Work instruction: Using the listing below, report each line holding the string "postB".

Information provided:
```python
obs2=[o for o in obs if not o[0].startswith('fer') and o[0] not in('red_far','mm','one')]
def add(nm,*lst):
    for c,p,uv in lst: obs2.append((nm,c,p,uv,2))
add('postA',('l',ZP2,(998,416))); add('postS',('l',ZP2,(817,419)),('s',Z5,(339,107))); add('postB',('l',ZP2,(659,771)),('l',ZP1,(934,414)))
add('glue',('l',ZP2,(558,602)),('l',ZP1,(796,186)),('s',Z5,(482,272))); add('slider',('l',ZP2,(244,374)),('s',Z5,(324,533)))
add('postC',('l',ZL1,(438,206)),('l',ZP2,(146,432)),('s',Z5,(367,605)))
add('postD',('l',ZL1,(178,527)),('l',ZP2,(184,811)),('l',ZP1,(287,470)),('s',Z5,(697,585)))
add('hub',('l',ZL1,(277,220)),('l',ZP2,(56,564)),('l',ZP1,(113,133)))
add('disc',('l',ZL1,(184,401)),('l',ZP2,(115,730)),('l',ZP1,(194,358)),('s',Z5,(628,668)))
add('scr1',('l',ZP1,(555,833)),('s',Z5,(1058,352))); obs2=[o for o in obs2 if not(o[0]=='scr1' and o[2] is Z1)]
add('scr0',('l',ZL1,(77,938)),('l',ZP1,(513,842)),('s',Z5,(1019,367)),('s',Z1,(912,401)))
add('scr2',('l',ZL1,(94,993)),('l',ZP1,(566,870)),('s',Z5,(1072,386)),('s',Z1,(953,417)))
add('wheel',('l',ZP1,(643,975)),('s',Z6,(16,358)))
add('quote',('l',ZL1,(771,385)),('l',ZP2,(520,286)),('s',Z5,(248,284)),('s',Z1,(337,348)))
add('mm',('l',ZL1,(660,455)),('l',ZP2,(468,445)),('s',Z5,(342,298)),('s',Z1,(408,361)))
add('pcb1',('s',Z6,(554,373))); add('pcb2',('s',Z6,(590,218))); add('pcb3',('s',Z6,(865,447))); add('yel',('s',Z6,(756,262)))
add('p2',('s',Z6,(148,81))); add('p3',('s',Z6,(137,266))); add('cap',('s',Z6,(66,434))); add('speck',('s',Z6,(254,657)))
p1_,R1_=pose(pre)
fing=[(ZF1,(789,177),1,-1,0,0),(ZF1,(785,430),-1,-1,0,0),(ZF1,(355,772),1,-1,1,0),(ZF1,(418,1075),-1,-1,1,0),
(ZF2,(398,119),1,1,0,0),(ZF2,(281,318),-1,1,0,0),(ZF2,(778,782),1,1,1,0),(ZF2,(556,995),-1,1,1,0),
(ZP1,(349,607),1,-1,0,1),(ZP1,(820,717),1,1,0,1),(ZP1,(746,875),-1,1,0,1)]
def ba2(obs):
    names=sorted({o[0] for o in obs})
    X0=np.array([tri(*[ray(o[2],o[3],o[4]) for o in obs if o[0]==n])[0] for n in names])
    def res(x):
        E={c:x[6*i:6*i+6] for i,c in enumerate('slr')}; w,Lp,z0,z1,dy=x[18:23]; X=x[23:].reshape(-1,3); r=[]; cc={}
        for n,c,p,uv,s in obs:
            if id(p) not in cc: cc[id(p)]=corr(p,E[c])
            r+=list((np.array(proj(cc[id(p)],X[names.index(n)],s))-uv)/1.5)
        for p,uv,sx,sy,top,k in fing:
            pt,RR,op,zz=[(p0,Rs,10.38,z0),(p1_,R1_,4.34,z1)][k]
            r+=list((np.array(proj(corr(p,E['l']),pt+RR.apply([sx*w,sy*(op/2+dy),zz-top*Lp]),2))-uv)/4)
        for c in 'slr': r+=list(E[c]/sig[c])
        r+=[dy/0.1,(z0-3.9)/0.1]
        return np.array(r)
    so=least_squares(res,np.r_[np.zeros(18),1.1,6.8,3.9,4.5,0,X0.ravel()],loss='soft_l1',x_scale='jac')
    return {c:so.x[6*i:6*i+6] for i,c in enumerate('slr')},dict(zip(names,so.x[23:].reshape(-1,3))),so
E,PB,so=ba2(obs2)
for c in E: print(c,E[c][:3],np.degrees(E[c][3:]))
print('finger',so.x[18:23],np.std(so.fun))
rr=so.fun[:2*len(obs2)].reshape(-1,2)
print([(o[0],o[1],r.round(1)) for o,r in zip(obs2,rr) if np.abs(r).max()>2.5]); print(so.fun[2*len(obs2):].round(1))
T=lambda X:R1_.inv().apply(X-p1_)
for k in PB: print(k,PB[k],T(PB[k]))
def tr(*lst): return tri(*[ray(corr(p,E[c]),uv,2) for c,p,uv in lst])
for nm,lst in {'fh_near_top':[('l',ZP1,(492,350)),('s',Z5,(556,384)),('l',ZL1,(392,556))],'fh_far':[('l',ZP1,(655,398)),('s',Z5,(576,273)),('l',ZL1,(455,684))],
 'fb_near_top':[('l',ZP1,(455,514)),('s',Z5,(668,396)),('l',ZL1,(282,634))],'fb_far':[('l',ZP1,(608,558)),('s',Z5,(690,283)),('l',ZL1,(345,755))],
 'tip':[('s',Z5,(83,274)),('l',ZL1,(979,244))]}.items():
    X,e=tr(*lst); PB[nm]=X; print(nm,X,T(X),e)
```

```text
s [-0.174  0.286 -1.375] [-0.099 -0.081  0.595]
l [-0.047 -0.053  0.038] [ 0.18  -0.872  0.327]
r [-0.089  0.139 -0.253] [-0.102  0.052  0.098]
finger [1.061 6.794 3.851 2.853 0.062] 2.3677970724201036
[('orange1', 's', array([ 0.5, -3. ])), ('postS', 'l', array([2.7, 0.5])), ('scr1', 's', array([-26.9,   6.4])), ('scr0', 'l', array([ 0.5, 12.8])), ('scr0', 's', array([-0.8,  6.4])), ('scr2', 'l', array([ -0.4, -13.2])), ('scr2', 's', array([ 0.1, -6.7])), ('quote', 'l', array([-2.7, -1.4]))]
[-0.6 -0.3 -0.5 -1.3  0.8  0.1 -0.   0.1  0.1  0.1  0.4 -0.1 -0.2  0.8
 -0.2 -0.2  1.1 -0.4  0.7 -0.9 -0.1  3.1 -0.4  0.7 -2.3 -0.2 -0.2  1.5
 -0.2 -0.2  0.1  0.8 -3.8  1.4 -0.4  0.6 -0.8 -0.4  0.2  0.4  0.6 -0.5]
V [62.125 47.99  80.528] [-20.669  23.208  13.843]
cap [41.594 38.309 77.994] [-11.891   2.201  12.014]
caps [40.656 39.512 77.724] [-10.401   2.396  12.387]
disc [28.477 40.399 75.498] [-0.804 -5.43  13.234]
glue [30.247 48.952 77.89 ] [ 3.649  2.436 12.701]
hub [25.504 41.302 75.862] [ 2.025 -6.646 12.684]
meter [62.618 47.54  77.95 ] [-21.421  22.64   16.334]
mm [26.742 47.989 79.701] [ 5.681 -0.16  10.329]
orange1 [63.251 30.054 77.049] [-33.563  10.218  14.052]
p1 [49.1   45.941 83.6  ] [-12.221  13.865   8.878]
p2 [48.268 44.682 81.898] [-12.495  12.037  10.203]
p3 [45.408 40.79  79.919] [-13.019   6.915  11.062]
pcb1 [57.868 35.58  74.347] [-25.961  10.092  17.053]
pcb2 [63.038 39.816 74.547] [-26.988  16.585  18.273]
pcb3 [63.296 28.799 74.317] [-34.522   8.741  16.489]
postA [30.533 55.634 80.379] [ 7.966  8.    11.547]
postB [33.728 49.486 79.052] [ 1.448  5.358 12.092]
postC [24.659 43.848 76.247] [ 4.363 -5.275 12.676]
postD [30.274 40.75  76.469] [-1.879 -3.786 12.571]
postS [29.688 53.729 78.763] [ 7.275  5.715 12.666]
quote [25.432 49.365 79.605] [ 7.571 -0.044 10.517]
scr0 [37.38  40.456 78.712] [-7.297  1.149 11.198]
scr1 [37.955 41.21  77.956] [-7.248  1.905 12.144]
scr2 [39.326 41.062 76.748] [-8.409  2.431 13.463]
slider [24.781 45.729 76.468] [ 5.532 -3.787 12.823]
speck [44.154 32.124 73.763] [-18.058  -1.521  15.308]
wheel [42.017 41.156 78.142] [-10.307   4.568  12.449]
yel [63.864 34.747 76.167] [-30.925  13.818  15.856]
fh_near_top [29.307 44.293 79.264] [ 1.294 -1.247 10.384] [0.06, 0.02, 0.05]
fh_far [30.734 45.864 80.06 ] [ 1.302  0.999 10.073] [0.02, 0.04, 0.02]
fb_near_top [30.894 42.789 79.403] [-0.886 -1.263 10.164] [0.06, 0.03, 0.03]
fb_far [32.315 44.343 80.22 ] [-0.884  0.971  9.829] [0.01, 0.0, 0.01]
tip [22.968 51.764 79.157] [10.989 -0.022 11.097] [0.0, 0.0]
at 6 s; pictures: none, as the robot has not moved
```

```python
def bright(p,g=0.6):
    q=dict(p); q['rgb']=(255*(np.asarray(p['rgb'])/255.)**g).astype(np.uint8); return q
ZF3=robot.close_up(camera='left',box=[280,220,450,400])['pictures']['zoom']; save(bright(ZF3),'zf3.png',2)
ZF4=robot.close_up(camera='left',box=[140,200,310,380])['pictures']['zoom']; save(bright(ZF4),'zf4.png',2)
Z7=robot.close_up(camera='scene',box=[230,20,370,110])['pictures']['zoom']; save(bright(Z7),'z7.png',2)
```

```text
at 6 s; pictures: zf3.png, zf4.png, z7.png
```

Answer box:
add('postA',('l',ZP2,(998,416))); add('postS',('l',ZP2,(817,419)),('s',Z5,(339,107))); add('postB',('l',ZP2,(659,771)),('l',ZP1,(934,414)))
postB [33.728 49.486 79.052] [ 1.448  5.358 12.092]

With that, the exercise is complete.